While visiting a local flea market ‘fuel can’ Bas de Voogd found this very interesting road map of France. The more than 100 year old road map caught his attention because of the ‘Oriflamme’ can, but after buying it, the road map presented both a surprise and a mystery. The surprise was the picture of the 1895 Panhard-Levassor that is described as a ‘voiture a pétrole’. The mystery is the use of the French word ‘pétrole’. It means paraffin which has a specific gravity of 0.800. Okay to use for cooking but a Panhard needed a specific gravity of 0.700 as mentioned in their advert in the 1900 Guide Michelin (page 283). Paraffin was sold by the refinery Desmarais Frères under the brand name ‘Oriflamme’ while they sold petrol/gasoline under the name of Automobiline. So why advertise with a Panhard when it will not run on Oriflamme? Or, and this is also a possibility, Automobiline did not come on the market until the year 1900, which means the road map must have been published before that year. In that case it could be the oldest road map featuring an automobile? Share your thoughts with us!

Update: Matthieu Cuppens thinks that the French word ‘pétrole’ was used as a generic term for all kinds of fuel. (Editor: any French-speaking readers who can tell us?)

Comments 

 
#2 Bas de Voogd 2010-04-21 09:30
Quoting Ian Byrne:
In worrying about the use of the term "Petrole" vis-a-vis "Essence", the obvious has been overlooked - namely that the 1900 Panhard advert is also headed "Voitures a Petrole" - so this must have been a generic term. And the caption doesn't actually say that the car will run on Oriflamme, unlike the picture underneath which is captioned "Batteuse - moteur a petrole alimente a l'Oriflamme". (I have another copy of the same map in front of me).
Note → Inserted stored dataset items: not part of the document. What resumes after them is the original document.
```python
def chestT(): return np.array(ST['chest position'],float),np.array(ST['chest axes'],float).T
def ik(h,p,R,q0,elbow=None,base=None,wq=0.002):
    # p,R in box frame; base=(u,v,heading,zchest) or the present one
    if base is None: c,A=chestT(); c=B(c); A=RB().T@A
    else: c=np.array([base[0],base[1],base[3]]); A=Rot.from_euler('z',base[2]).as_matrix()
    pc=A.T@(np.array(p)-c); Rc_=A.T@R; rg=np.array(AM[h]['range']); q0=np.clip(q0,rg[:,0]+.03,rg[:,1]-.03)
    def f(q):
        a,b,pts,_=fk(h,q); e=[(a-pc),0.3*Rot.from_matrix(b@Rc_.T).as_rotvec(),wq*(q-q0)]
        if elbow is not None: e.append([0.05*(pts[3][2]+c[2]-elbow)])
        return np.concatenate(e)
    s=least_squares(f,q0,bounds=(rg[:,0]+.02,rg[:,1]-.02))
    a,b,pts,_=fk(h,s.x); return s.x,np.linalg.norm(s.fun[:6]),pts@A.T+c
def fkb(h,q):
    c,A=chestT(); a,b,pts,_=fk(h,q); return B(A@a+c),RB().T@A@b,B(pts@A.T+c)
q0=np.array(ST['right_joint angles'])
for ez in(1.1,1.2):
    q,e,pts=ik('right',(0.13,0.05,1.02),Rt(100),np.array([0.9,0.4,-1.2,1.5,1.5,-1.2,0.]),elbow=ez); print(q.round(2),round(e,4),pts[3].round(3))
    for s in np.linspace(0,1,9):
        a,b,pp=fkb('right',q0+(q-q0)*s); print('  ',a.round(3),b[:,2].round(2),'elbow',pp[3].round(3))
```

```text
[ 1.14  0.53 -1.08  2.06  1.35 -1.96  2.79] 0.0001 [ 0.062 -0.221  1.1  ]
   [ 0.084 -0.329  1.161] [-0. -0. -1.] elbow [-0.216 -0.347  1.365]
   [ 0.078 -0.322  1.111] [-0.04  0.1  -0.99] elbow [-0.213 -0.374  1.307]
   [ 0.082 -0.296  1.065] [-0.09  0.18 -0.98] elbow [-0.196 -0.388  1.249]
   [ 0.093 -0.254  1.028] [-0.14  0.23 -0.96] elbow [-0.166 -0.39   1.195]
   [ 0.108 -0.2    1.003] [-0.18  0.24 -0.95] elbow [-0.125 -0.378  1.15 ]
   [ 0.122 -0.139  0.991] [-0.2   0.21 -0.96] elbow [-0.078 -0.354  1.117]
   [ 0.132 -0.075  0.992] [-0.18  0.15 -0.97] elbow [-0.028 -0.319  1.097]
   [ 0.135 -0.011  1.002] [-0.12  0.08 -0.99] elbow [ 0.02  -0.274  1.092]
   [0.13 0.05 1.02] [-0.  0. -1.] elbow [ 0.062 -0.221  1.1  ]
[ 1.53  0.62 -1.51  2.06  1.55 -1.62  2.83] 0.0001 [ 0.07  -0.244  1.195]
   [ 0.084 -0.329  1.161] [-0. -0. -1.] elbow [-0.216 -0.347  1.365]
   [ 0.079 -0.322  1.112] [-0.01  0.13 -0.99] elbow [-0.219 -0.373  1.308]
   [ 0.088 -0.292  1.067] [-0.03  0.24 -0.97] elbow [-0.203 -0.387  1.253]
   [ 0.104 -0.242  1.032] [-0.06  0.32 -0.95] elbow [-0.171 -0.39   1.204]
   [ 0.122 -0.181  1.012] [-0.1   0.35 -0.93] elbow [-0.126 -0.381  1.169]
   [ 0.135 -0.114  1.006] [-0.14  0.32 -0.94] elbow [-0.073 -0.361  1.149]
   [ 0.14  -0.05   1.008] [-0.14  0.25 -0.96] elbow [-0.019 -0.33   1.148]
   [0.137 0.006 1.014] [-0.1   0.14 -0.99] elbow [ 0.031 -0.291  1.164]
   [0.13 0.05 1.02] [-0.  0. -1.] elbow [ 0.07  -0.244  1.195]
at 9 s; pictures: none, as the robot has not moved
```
And of course it's not actually a road map - those are railway lines shown on it.

Thanks for your comments Ian. We are now used to the generic term Voiture a Petrole but the fact that its a railway map is new to me !
Bas
 
 
+1 #1 2010-04-21 08:59
In worrying about the use of the term "Petrole" vis-a-vis "Essence", the obvious has been overlooked - namely that the 1900 Panhard advert is also headed "Voitures a Petrole" - so this must have been a generic term. And the caption doesn't actually say that the car will run on Oriflamme, unlike the picture underneath which is captioned "Batteuse - moteur a petrole alimente a l'Oriflamme". (I have another copy of the same map in front of me). And of course it's not actually a road map - those are railway lines shown on it.